Teletherapy (also commonly referred to as Distance Counseling, Virtual Therapy, and Telemental health) is a form of distance counseling that focuses on providing care to individuals who otherwise may not seek or receive the help and support that they need in order to thrive. Teletherapy uses videoconferencing (similar to Skype) in order to make this possible.
Some primary reasons that individuals do not receive in-office therapy include the following (SAMHSA, 2013):
• Uncertainty about where to go for counseling
• Lack of available counseling services in the area
• Lack of time
• Concerns about confidentiality/concerns that others would find out and develop a negative opinion of the person
• Work schedule barriers, fear of negative impact on employment, or work travel
• Lack of transportation or inconvenience of travel
• Increased level of comfort and openness within the comfort of their own home.

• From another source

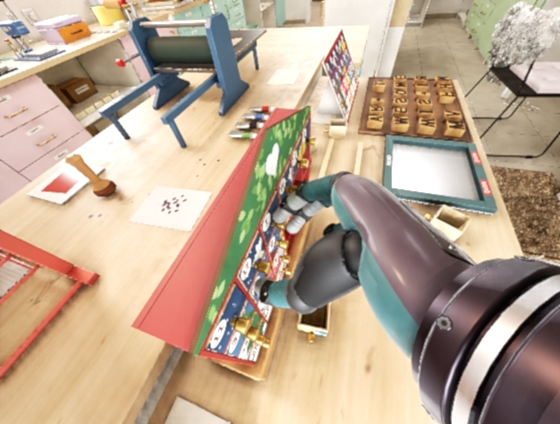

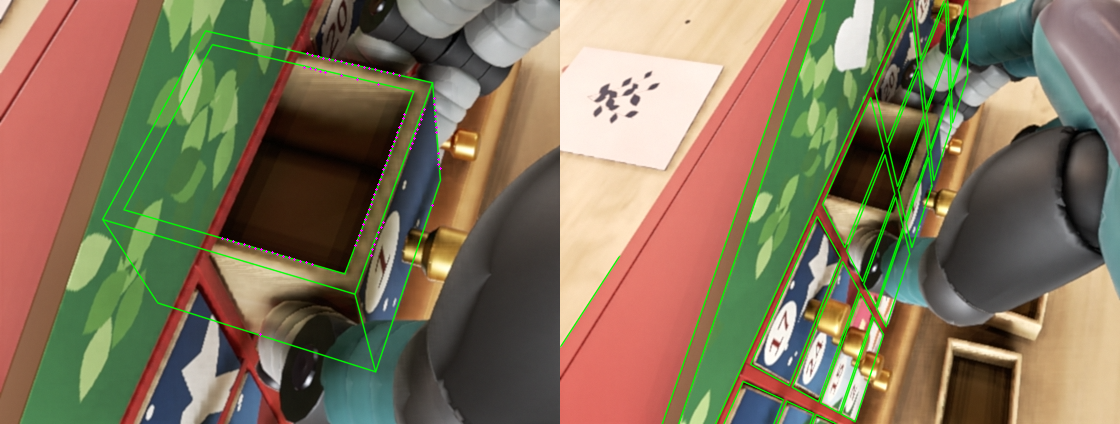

Other reasons include physical health concerns and mobility issues, severe anxiety that makes it difficult to leave the home (such as in cases of Agoraphobia or Panic Disorder), and situations that involve relocation amid the course of therapy and the client wishes to continue with his or her current therapist rather than transferring to a new provider.
Distance counseling via videoconferencing transcends these types of barriers by making it easier to find treatment, increasing personal privacy, eliminating or reducing the need for individuals to leave work for their appointments, and reducing the time it takes to attend sessions by eliminating the commute and need for transportation. Engaging in counseling through telemental health allows individuals, couples, and families the opportunity to experience equivalent (or increased) therapeutic benefits if offered this alternative to the traditional in-office therapy setting.
How do I know if Teletherapy is right for me?
If any of the factors on the aforementioned list apply to you and your life, it is likely that Teletherapy is just the answer for you! That said, some individuals seek this method of therapy simply because they find it more convenient or preferable. My philosophy is that we should all have the opportunity to actively attend to our personal growth and wellness in the way that works best for us.
How do I know if Teletherapy is not right for me?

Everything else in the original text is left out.